Литмир - Электронная Библиотека
Содержание  
A
A

«Мой сын курлычет песенку свою…»

Мой сын курлычет песенку свою,
подобную журчащей птичьей речи,
и я боюсь, что вдруг на чьи-то плечи
я с плеч моих страдания свалю.
Боюсь, что на других свалю вину
за всю игру людьми или словами.
Боюсь, что на других свалю войну,
висящую у нас над головами.
Когда мы трусим в чью-то шкуру влезть,
с несчастьями других играя в прятки,
в семейном личном счастье что-то есть
от ловконько подсунутой нам взятки.
Да будь я из блаженно всеблагих,
да будь я и великий-превеликий,
не заслужил я подлых привилегий
не мучиться – хотя бы за других.
Конечно, мне хотелось бы всех благ,
конечно, мне хотелось бы почета,
но думаю порой – какого черта
напрашиваться мне на этот блат?
Спасайтесь от позора не страдать,
не помогать, не думать, не бороться.
Сомнительна такая благодать —
к несчастию, на счастье напороться.
И если чересчур мне хорошо,
все сделаю, чтоб стало мне похуже,
чтобы, пронзив, мороз пошел по коже,
когда ласкают слишком горячо.
Нарочное придумыванье бед
чужие беды, впрочем, не оплатит.
Всегда, когда своих страданий нет,
чтоб не тупеть, чужих страданий хватит.
2 июня 1979

«Появились евтушенковеды…»

Ю. Нехорошеву

Появились евтушенковеды,
создали свой крошечный союз.
В этом никакой моей победы.
Я совсем невесело смеюсь.
Я поэт.

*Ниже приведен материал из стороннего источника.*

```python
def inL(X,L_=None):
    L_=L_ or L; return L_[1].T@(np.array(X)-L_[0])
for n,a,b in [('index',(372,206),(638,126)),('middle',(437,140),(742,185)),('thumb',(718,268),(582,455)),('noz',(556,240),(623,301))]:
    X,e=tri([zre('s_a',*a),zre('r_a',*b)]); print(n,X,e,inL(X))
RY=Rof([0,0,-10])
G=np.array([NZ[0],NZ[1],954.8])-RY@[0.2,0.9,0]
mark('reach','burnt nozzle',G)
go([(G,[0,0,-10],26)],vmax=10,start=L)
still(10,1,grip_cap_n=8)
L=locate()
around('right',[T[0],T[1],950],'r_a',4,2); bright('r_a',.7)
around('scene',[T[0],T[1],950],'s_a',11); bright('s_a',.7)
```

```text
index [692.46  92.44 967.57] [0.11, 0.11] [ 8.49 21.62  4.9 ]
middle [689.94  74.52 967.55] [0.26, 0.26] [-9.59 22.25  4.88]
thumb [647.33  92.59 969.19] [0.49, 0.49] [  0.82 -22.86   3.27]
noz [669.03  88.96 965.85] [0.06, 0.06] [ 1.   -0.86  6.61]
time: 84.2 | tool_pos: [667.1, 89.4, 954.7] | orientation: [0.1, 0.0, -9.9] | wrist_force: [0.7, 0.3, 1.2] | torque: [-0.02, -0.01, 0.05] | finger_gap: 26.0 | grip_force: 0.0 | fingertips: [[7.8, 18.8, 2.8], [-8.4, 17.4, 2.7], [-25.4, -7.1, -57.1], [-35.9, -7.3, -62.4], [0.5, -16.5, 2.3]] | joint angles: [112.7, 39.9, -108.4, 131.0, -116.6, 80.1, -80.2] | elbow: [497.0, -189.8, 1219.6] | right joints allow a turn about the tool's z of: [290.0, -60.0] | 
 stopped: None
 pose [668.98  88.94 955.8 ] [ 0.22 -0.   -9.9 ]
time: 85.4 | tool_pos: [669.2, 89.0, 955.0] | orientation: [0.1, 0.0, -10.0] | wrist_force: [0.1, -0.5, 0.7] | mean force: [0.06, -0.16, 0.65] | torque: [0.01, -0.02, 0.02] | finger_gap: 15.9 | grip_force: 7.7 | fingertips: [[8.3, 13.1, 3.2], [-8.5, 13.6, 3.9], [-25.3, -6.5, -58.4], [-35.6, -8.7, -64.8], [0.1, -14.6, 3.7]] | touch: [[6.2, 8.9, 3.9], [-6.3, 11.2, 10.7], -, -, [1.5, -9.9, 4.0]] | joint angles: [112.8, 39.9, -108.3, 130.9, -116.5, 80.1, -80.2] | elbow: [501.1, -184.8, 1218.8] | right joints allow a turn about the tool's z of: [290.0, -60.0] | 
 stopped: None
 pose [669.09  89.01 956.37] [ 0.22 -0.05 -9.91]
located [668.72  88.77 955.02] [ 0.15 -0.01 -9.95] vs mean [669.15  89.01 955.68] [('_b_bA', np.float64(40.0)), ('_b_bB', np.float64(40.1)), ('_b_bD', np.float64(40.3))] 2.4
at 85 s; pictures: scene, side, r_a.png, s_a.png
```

Немножко даже критик
и прозаик без пяти минут.
Предлагают, что ни говорите,
даже завершить Литинститут.
Я фотографирую. Со вспышкой.
В главной роли снялся в синема.
Думал ли об этом я мальчишкой
на далекой станции Зима?
Говорят вокруг: он работяга.
То он про Нью-Йорк, то про Алтай.
Успокойтесь, право, ради бога:
я – замаскированный лентяй.
Вкалывал я, сам себе мешая,
и мозги свихнул я набекрень.
Наша подозрительно большая
работоспособность – это лень.
Дело не в писательской мозоли
на затекшем пальце и заду.
Есть в нас леность мысли, леность боли —
даже сострадаем на ходу.
От своих пустых трудов как в мыле,
яростно рифмуют кое-как
лодыри отечественной мысли
с напряженным видом работяг.
Если стих короткий удлинился
и в поэму рыхлую разбух,
это значит, что поэт ленился,
вроде бы работая за двух.
Не от этой ли духовной лени
на страницах, внешне боевых,
что-то многовато оживленья,
что-то мало попросту живых.
Нам писать не лень. Нам лень подумать.
Лень взорвать наш собственный покой.
Лень глаза смущенные потупить
перед нашей стыдною строкой.
А потом приходят к нам преступно
среди прочих пошлых дешевизн
лень простого честного поступка,
пальцем для других нешевелизм.
Вечность шепчет: поленись, помедли
оскорбить меня стихом своим.
Может быть, главнейшее в поэте —
это – ненаписанное им.
Классики в бессмертье не ломились, —
шло оно за ними, словно тень.
Классики по-своему ленились, —
плохо написать им было лень.
4 июня 1979

Дизайнеры паутины

Кто вяжущей липкой рутины —
заботливые отцы?
Дизайнеры паутины,
возвышенные творцы.
Любой паутинный дизайнер
в паучьей своей глубине
считает, что даже дерзает,
когда он висит на слюне.
Дизайнеры паутины
гордятся созданьем своей
почти невесомой картины,
опутывающей людей.
Особого творчества муки —
рожать из себя эту нить,
чтоб нам паутиною руки
как можно красивей скрутить.
Но есть и ошибка паучья.
Дизайнеры так себе врут:
«Чем жертву изящней помучу,
тем больше оценят мой труд…»
Но как с угасающим взором
такой возжелать красоты
и как восхищаться узором,
в котором запутался ты?
5 июня 1979

«Я вижу с отвращением насквозь…»

Я вижу с отвращением насквозь
вас, розовое племя наслажденцев,
цинически играющих в младенцев…
А время? Время сжалится авось.
Я не желаю вам несчастных детств,
но в зрелости побойтесь погремушек
и слишком уж беспечных потягушек
с убогим восклицаньем: «Наслаждец!»
В истории давно и след простыл
тех, кто искали только наслажденья.
Оказывает вечность снисхожденье
лишь тем, кто снисхожденья не просил.